Grace absorbed this. He stared at the bone for some moments, then back at those perfect teeth again, trying to remember everything from the last examination of skeletal remains he had attended, at least a couple of years ago.

‘What about her age?’

‘I’ll be able to tell you better tomorrow,’ she replied. ‘On a quick assessment, she looks as if she was in her prime – twenty-five to forty.’

Sandy was twenty-eight when she disappeared, he reflected, continuing to stare at the skull. At the teeth. Out of the corner of his eye he saw Ned Morgan shining his torch beam one direction along the drain, then the other.

‘We ought to get an engineer from the council along, Roy,’ the Police Search Adviser said. ‘An expert on the city’s drainage system. Find out what other drains connect with this. Some of her clothing or belongings might have been washed along them.’

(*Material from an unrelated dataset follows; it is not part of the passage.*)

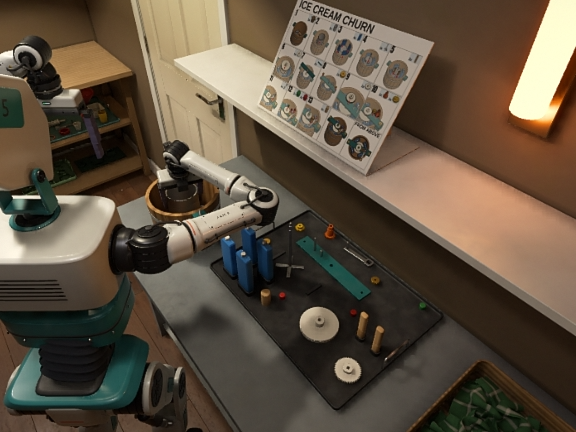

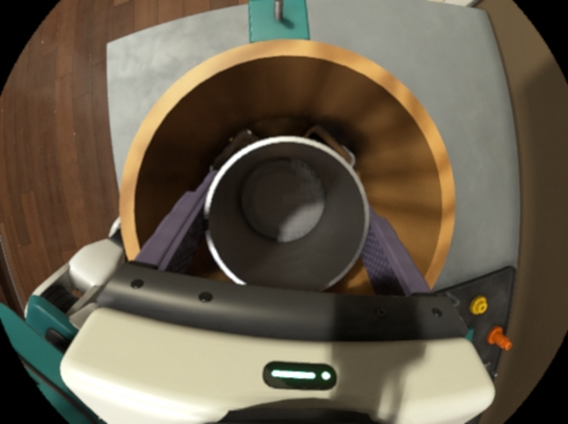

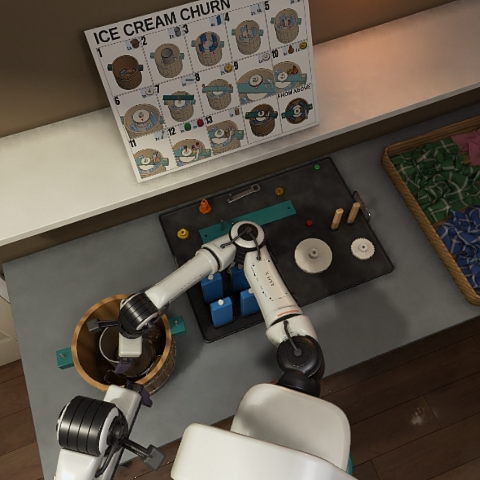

‘Do you think this drain floods?’ Grace asked him.

Morgan shone the beam up and down again pensively. ‘Well, it’s raining pretty hard and has been all day – not much water at the moment, but it’s quite possible. This drain would probably have been built to stop water flooding the rail track, so yes. But …’ He hesitated.

Joan cut in. ‘It looks as if she’s been here some years. If the drain flooded, it’s likely she would have been moved up and down and would have broken up. She’s intact. Also, the presence of the desiccated skin would indicate that it has been dry here for some while. But we can’t rule out flooding from time to time altogether.’

Grace stared at the skull, all kinds of emotions raging through him. Suddenly, he did not want to wait until tomorrow – he wanted the team to start now, right away.

It was only with great reluctance that he told the scene guard to seal up the entrance and secure the whole site.